City on Fire (1987)
6/10
This is not an action movie!
24 February 2006
Warning: Spoilers
CITY ON FIRE is not in the mold of A BETTER TOMORROW or FULL CONTACT. It's a drama about the emotional pressures an undercover police officer faces when he is ordered, against his better judgement, to infiltrate a gang of violent, gun-toting jewel robbers.

That Ko Chow (Chow Yun Fat) is having problems with his fiancée makes the situation all the more difficult for him. He's unable to explain why it is he can never keep a date with Hung (Carrie Ng) as only secrecy is keeping him alive. Even his fellow officers don't know he is really an undercover cop and pursue him relentlessly as they (rightly) suspect him of supplying arms to the robbers.

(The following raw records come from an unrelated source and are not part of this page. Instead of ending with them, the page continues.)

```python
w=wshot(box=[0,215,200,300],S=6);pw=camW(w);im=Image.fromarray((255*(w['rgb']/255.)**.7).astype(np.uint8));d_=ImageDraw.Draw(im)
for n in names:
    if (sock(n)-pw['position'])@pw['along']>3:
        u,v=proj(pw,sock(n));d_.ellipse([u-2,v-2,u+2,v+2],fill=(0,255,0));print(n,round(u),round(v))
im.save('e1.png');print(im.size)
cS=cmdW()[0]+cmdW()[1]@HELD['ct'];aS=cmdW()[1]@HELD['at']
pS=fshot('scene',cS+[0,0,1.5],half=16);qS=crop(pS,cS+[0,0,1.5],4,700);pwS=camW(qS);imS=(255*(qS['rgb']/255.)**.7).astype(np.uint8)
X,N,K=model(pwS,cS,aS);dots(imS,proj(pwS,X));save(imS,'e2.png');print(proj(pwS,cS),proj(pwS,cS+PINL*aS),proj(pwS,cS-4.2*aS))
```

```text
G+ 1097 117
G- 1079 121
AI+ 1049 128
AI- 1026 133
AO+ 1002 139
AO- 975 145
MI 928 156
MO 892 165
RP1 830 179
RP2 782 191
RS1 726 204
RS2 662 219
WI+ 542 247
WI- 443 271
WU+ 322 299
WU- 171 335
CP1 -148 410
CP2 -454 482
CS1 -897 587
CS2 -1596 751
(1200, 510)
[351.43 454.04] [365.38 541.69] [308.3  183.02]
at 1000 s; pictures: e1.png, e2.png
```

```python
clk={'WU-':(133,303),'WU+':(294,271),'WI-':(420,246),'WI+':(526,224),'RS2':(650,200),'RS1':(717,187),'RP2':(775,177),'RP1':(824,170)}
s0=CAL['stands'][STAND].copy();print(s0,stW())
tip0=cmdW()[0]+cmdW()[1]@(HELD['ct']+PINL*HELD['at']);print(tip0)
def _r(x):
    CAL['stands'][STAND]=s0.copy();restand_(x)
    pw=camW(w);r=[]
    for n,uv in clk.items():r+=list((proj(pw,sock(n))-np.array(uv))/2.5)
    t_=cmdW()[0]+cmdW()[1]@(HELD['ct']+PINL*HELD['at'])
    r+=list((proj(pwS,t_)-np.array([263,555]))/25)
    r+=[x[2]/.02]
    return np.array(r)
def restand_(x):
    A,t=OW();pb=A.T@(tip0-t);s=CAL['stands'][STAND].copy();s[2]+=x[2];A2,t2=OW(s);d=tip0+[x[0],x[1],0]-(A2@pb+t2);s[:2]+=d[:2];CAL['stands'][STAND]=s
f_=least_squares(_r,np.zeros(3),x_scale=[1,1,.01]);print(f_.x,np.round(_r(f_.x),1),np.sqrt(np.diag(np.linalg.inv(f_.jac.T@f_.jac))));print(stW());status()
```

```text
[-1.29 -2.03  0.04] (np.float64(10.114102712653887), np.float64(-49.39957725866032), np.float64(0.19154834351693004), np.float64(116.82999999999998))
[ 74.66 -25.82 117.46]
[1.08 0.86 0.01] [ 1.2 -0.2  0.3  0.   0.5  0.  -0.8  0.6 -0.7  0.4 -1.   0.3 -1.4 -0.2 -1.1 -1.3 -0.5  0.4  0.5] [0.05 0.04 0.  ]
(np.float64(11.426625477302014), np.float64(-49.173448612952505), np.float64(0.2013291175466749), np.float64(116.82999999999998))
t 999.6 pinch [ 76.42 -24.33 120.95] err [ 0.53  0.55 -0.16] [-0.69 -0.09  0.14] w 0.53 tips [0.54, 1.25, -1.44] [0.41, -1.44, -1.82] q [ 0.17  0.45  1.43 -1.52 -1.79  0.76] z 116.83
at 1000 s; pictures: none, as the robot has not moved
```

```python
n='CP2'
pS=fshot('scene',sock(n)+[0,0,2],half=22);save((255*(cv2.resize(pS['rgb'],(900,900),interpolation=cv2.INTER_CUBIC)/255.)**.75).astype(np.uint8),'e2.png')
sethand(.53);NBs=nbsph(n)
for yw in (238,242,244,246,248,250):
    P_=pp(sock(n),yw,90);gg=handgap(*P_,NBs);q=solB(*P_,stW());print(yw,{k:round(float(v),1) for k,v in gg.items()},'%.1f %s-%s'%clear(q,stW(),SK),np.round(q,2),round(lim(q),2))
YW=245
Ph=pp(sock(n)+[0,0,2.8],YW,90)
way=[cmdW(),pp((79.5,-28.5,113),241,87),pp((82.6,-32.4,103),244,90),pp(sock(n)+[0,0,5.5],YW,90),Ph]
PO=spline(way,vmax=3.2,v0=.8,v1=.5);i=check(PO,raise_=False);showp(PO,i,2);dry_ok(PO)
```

The negative points are that the drama between Ko Chow and Hung is never convincingly explored. Even if Ko Chow couldn't tell Hung that he was having meetings with the leader of the jewel thieves, he could at least tell her something. No wonder she leaves him for a sixty- year-old millionaire.

Also, Ko Chow's deep bond of friendship with Fu (Danny Lee) is a bit easily formed. It just doesn't convince that one conversation between them about their childhoods would make them so close that one would die for the other.

In this respect, the script construction of CITY ON FIRE is a little weak.

However, credit should be given to director/writer Ringo Lam for bringing the theme of misplaced loyalty to the undercover cop genre.

And though RESERVOIR DOGS is criticised here for stealing the core plot elements of CITY ON FIRE, it has to be said that the structure of Taratino's film is far superior to Lam's. But it would be nice to think Quentin had paid Ringo something for using his ideas.